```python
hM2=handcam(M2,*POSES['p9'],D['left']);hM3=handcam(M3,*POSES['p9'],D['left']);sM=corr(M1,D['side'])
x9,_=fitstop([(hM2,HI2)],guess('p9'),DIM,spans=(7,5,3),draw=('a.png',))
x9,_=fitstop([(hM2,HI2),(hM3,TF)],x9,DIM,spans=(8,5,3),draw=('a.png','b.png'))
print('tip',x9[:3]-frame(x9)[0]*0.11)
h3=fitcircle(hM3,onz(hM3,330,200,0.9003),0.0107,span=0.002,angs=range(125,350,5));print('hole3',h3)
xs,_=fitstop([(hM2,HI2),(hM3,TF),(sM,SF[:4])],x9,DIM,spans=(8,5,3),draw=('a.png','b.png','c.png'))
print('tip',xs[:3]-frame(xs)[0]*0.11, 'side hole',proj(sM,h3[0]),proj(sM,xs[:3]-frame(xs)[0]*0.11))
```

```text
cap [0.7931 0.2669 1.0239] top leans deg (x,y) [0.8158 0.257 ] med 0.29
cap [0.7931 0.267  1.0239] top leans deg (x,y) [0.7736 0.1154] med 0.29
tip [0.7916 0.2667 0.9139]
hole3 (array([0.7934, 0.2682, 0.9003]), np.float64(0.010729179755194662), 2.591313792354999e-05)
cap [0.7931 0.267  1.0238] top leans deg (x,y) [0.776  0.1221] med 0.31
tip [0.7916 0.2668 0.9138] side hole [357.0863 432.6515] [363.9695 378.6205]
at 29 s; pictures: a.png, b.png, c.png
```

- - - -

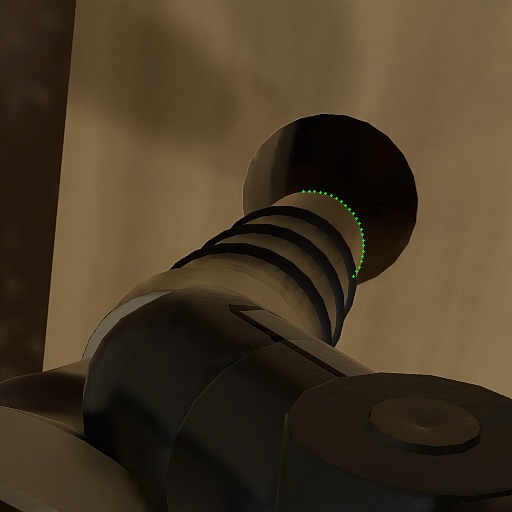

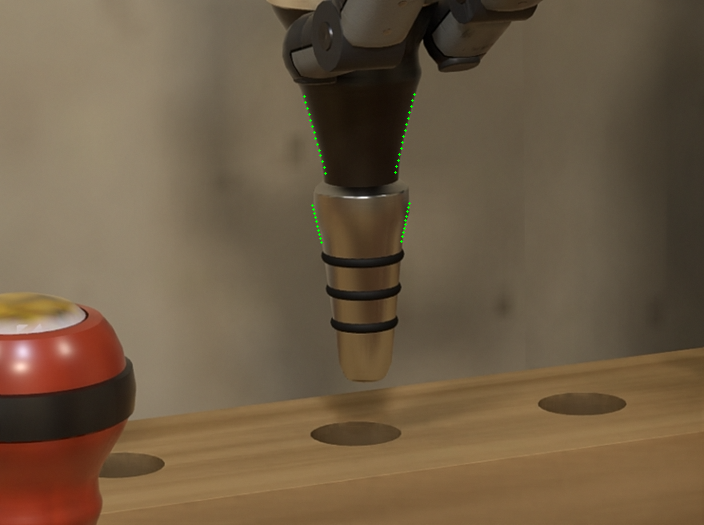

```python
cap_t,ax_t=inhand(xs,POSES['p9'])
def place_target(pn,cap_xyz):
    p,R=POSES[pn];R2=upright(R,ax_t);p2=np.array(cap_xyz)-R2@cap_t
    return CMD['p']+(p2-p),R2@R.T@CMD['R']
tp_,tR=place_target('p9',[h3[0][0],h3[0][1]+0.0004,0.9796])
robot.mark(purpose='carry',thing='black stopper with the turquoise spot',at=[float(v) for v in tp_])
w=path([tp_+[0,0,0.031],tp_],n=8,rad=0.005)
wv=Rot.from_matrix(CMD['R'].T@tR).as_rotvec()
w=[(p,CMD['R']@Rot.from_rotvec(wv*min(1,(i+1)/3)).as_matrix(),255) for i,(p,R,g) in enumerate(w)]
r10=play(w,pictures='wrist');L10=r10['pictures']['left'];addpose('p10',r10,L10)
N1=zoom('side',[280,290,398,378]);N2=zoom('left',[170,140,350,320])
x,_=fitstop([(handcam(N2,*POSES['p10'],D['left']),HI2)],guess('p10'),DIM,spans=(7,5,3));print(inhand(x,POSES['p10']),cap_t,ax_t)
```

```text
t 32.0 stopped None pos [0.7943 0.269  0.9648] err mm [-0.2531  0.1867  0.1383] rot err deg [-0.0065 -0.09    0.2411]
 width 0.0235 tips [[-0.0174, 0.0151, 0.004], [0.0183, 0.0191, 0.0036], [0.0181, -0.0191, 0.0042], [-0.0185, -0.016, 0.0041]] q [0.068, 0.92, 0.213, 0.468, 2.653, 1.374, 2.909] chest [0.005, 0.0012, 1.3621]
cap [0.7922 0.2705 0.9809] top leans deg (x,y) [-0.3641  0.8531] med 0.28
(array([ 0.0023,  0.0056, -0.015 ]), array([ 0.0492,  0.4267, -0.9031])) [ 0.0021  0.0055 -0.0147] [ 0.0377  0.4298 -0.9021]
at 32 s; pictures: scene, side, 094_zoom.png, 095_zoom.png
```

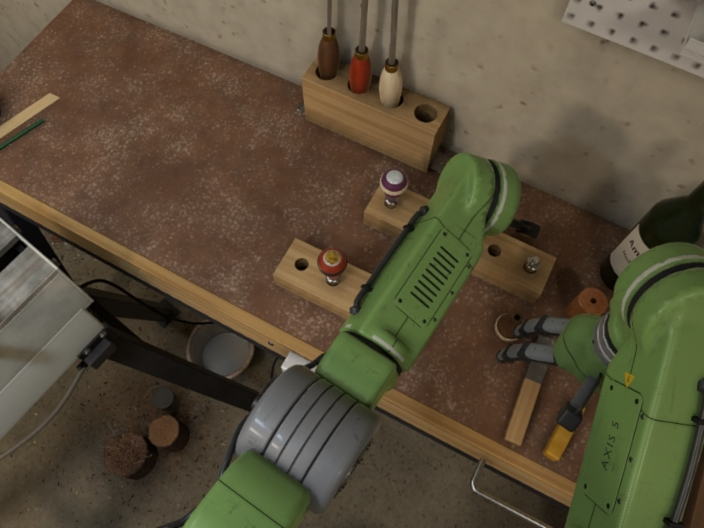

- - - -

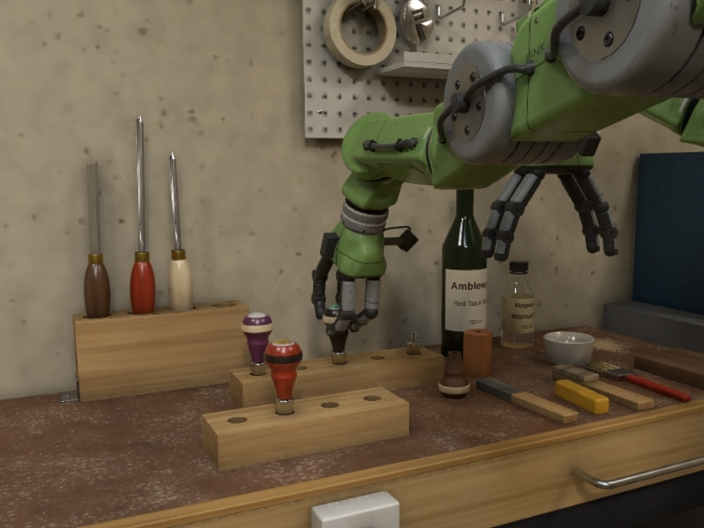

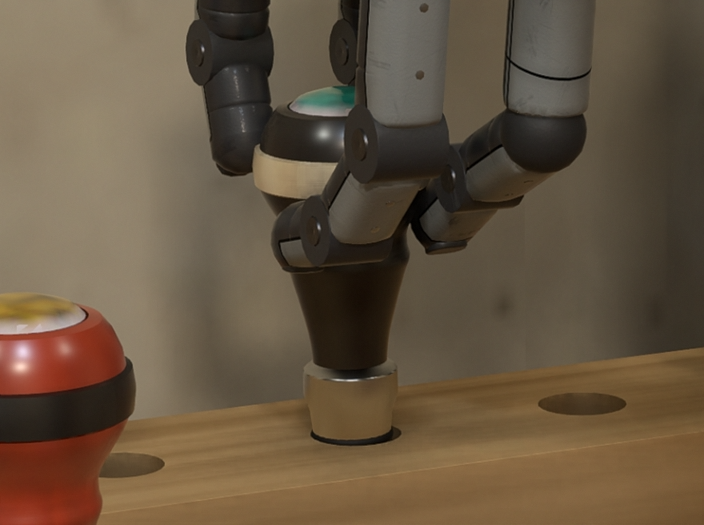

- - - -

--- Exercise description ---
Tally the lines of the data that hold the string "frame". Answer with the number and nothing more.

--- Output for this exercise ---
2